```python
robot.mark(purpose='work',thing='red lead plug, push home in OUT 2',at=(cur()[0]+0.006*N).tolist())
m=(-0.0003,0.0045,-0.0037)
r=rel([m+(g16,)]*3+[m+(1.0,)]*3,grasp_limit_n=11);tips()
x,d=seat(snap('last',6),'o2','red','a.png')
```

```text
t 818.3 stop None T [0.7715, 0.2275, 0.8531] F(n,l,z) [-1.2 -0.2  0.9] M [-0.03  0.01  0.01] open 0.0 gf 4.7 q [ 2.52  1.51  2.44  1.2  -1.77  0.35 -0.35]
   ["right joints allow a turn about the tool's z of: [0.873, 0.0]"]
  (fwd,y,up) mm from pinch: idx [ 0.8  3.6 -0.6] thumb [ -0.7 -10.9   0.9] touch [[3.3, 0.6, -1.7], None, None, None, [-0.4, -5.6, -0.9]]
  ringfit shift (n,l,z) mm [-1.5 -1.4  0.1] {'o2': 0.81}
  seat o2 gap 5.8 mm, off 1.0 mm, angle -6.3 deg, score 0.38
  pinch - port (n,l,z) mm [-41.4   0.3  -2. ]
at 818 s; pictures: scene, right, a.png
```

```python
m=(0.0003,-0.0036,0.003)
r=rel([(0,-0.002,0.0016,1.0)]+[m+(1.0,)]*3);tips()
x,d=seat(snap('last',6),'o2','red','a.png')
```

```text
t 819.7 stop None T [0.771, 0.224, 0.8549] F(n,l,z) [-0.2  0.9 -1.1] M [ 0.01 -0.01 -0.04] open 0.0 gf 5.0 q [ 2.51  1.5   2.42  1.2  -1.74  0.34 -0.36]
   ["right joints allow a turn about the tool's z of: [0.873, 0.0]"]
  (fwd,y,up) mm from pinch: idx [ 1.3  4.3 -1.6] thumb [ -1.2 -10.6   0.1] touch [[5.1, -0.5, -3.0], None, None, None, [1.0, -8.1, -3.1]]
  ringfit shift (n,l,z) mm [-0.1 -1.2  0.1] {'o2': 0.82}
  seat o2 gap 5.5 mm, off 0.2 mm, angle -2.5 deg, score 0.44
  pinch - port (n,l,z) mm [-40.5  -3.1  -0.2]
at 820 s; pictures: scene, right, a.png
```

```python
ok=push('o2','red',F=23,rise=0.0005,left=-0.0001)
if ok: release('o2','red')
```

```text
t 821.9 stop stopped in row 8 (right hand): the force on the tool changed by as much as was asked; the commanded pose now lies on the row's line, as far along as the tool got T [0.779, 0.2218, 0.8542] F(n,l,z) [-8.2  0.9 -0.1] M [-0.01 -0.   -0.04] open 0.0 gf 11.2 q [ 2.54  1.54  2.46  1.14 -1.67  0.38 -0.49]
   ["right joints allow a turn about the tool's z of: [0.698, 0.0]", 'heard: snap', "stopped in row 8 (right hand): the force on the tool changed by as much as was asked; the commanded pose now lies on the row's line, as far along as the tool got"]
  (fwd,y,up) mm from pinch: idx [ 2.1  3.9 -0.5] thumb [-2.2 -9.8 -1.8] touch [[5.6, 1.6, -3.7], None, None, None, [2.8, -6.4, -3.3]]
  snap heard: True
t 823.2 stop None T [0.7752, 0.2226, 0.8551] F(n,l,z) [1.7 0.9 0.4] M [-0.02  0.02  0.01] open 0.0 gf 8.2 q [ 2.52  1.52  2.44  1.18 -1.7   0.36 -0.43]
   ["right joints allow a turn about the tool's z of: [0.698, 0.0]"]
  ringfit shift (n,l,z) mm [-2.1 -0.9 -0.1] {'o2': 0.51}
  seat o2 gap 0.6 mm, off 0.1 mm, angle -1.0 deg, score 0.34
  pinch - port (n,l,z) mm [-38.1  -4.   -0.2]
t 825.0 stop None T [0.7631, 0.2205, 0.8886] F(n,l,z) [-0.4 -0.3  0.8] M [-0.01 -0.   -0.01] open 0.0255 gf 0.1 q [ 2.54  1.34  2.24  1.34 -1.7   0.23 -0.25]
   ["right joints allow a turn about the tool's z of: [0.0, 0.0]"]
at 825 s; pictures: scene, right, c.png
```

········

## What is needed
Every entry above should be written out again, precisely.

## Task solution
```python
robot.mark(purpose='work',thing='red lead plug, push home in OUT 2',at=(cur()[0]+0.006*N).tolist())
m=(-0.0003,0.0045,-0.0037)
r=rel([m+(g16,)]*3+[m+(1.0,)]*3,grasp_limit_n=11);tips()
x,d=seat(snap('last',6),'o2','red','a.png')
```

```text
t 818.3 stop None T [0.7715, 0.2275, 0.8531] F(n,l,z) [-1.2 -0.2  0.9] M [-0.03  0.01  0.01] open 0.0 gf 4.7 q [ 2.52  1.51  2.44  1.2  -1.77  0.35 -0.35]
   ["right joints allow a turn about the tool's z of: [0.873, 0.0]"]
  (fwd,y,up) mm from pinch: idx [ 0.8  3.6 -0.6] thumb [ -0.7 -10.9   0.9] touch [[3.3, 0.6, -1.7], None, None, None, [-0.4, -5.6, -0.9]]
  ringfit shift (n,l,z) mm [-1.5 -1.4  0.1] {'o2': 0.81}
  seat o2 gap 5.8 mm, off 1.0 mm, angle -6.3 deg, score 0.38
  pinch - port (n,l,z) mm [-41.4   0.3  -2. ]
at 818 s; pictures: scene, right, a.png
```

```python
m=(0.0003,-0.0036,0.003)
r=rel([(0,-0.002,0.0016,1.0)]+[m+(1.0,)]*3);tips()
x,d=seat(snap('last',6),'o2','red','a.png')
```

```text
t 819.7 stop None T [0.771, 0.224, 0.8549] F(n,l,z) [-0.2  0.9 -1.1] M [ 0.01 -0.01 -0.04] open 0.0 gf 5.0 q [ 2.51  1.5   2.42  1.2  -1.74  0.34 -0.36]
   ["right joints allow a turn about the tool's z of: [0.873, 0.0]"]
  (fwd,y,up) mm from pinch: idx [ 1.3  4.3 -1.6] thumb [ -1.2 -10.6   0.1] touch [[5.1, -0.5, -3.0], None, None, None, [1.0, -8.1, -3.1]]
  ringfit shift (n,l,z) mm [-0.1 -1.2  0.1] {'o2': 0.82}
  seat o2 gap 5.5 mm, off 0.2 mm, angle -2.5 deg, score 0.44
  pinch - port (n,l,z) mm [-40.5  -3.1  -0.2]
at 820 s; pictures: scene, right, a.png
```

```python
ok=push('o2','red',F=23,rise=0.0005,left=-0.0001)
if ok: release('o2','red')
```

```text
t 821.9 stop stopped in row 8 (right hand): the force on the tool changed by as much as was asked; the commanded pose now lies on the row's line, as far along as the tool got T [0.779, 0.2218, 0.8542] F(n,l,z) [-8.2  0.9 -0.1] M [-0.01 -0.   -0.04] open 0.0 gf 11.2 q [ 2.54  1.54  2.46  1.14 -1.67  0.38 -0.49]
   ["right joints allow a turn about the tool's z of: [0.698, 0.0]", 'heard: snap', "stopped in row 8 (right hand): the force on the tool changed by as much as was asked; the commanded pose now lies on the row's line, as far along as the tool got"]
  (fwd,y,up) mm from pinch: idx [ 2.1  3.9 -0.5] thumb [-2.2 -9.8 -1.8] touch [[5.6, 1.6, -3.7], None, None, None, [2.8, -6.4, -3.3]]
  snap heard: True
t 823.2 stop None T [0.7752, 0.2226, 0.8551] F(n,l,z) [1.7 0.9 0.4] M [-0.02  0.02  0.01] open 0.0 gf 8.2 q [ 2.52  1.52  2.44  1.18 -1.7   0.36 -0.43]
   ["right joints allow a turn about the tool's z of: [0.698, 0.0]"]
  ringfit shift (n,l,z) mm [-2.1 -0.9 -0.1] {'o2': 0.51}
  seat o2 gap 0.6 mm, off 0.1 mm, angle -1.0 deg, score 0.34
  pinch - port (n,l,z) mm [-38.1  -4.   -0.2]
t 825.0 stop None T [0.7631, 0.2205, 0.8886] F(n,l,z) [-0.4 -0.3  0.8] M [-0.01 -0.   -0.01] open 0.0255 gf 0.1 q [ 2.54  1.34  2.24  1.34 -1.7   0.23 -0.25]
   ["right joints allow a turn about the tool's z of: [0.0, 0.0]"]
at 825 s; pictures: scene, right, c.png
```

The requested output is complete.